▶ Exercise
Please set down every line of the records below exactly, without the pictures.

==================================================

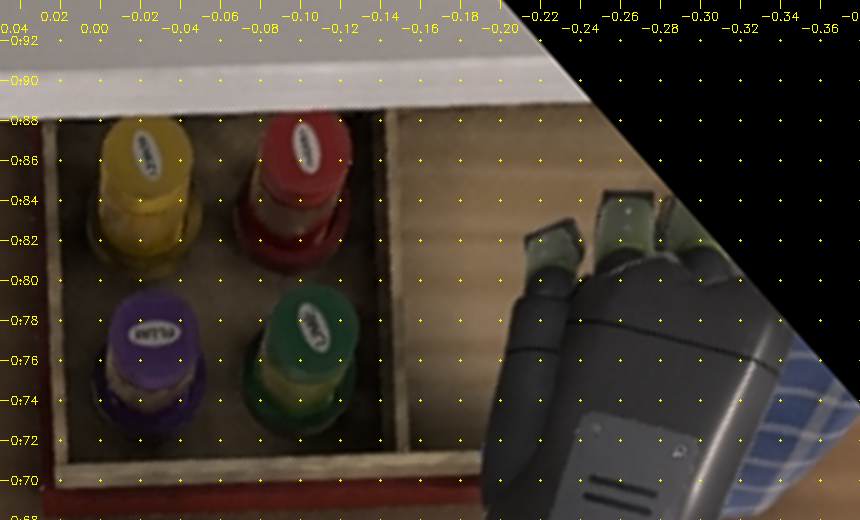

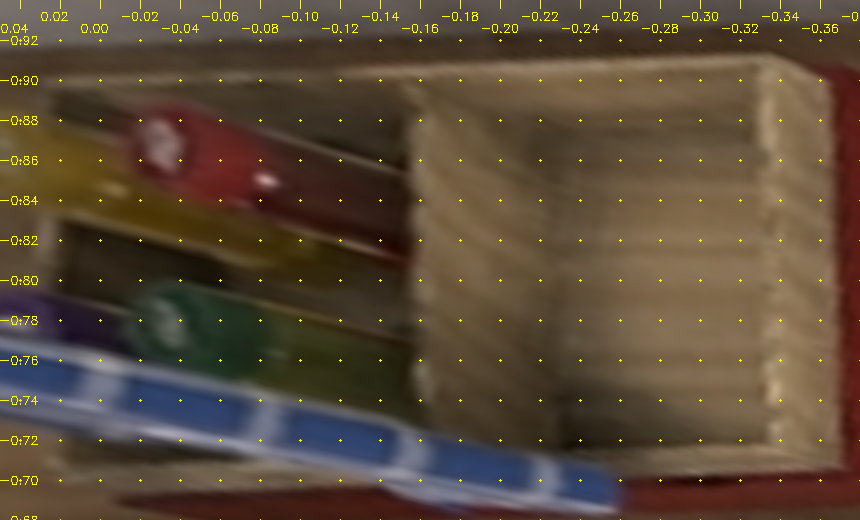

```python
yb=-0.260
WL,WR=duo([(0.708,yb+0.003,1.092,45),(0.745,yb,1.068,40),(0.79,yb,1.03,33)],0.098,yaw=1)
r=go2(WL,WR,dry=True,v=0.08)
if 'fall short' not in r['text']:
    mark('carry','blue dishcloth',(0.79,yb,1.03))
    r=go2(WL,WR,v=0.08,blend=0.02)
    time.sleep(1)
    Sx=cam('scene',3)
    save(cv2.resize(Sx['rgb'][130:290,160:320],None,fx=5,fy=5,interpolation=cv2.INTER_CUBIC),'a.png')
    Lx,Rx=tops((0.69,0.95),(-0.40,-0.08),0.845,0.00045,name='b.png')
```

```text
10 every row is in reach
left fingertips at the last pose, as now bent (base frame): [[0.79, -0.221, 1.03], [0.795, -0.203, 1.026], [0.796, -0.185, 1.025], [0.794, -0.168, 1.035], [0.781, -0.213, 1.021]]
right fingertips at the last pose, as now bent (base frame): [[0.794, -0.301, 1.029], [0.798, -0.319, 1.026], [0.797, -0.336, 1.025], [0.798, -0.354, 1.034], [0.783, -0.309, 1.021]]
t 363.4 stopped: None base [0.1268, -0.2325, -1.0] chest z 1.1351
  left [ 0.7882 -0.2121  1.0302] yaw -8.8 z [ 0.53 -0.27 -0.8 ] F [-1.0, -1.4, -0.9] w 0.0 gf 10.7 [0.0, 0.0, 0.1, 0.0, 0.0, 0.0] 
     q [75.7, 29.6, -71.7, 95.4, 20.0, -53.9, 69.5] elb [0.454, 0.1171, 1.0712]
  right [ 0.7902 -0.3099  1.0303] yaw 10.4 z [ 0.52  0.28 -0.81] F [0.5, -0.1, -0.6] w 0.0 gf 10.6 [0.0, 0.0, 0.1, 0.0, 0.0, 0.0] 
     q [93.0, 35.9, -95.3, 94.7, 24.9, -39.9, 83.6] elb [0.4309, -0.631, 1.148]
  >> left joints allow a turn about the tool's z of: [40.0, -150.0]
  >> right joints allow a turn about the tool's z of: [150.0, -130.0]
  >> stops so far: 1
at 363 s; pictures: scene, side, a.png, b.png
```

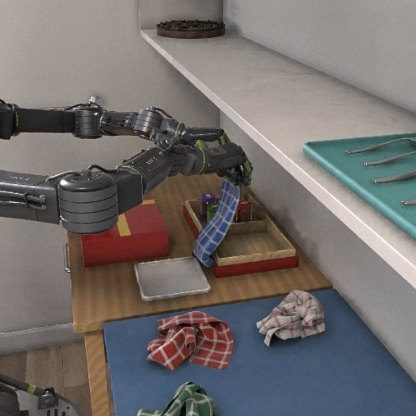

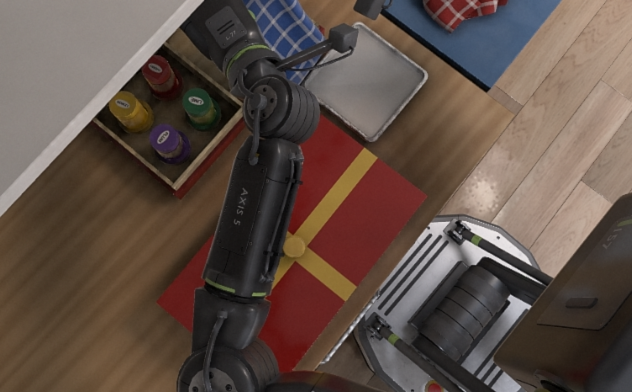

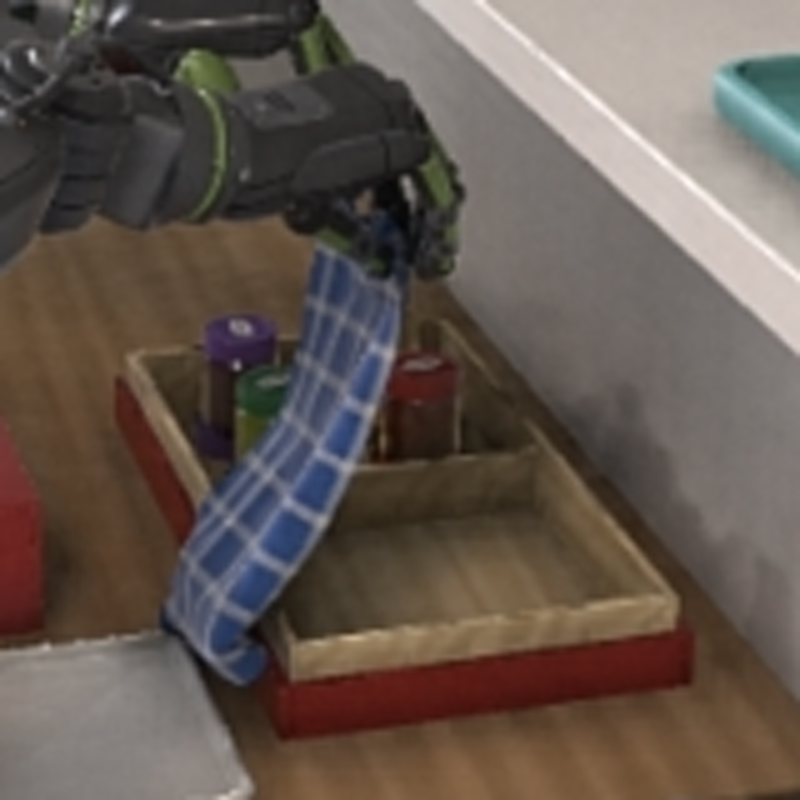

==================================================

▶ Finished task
```python
yb=-0.260
WL,WR=duo([(0.708,yb+0.003,1.092,45),(0.745,yb,1.068,40),(0.79,yb,1.03,33)],0.098,yaw=1)
r=go2(WL,WR,dry=True,v=0.08)
if 'fall short' not in r['text']:
    mark('carry','blue dishcloth',(0.79,yb,1.03))
    r=go2(WL,WR,v=0.08,blend=0.02)
    time.sleep(1)
    Sx=cam('scene',3)
    save(cv2.resize(Sx['rgb'][130:290,160:320],None,fx=5,fy=5,interpolation=cv2.INTER_CUBIC),'a.png')
    Lx,Rx=tops((0.69,0.95),(-0.40,-0.08),0.845,0.00045,name='b.png')
```

```text
10 every row is in reach
left fingertips at the last pose, as now bent (base frame): [[0.79, -0.221, 1.03], [0.795, -0.203, 1.026], [0.796, -0.185, 1.025], [0.794, -0.168, 1.035], [0.781, -0.213, 1.021]]
right fingertips at the last pose, as now bent (base frame): [[0.794, -0.301, 1.029], [0.798, -0.319, 1.026], [0.797, -0.336, 1.025], [0.798, -0.354, 1.034], [0.783, -0.309, 1.021]]
t 363.4 stopped: None base [0.1268, -0.2325, -1.0] chest z 1.1351
  left [ 0.7882 -0.2121  1.0302] yaw -8.8 z [ 0.53 -0.27 -0.8 ] F [-1.0, -1.4, -0.9] w 0.0 gf 10.7 [0.0, 0.0, 0.1, 0.0, 0.0, 0.0] 
     q [75.7, 29.6, -71.7, 95.4, 20.0, -53.9, 69.5] elb [0.454, 0.1171, 1.0712]
  right [ 0.7902 -0.3099  1.0303] yaw 10.4 z [ 0.52  0.28 -0.81] F [0.5, -0.1, -0.6] w 0.0 gf 10.6 [0.0, 0.0, 0.1, 0.0, 0.0, 0.0] 
     q [93.0, 35.9, -95.3, 94.7, 24.9, -39.9, 83.6] elb [0.4309, -0.631, 1.148]
  >> left joints allow a turn about the tool's z of: [40.0, -150.0]
  >> right joints allow a turn about the tool's z of: [150.0, -130.0]
  >> stops so far: 1
at 363 s; pictures: scene, side, a.png, b.png
```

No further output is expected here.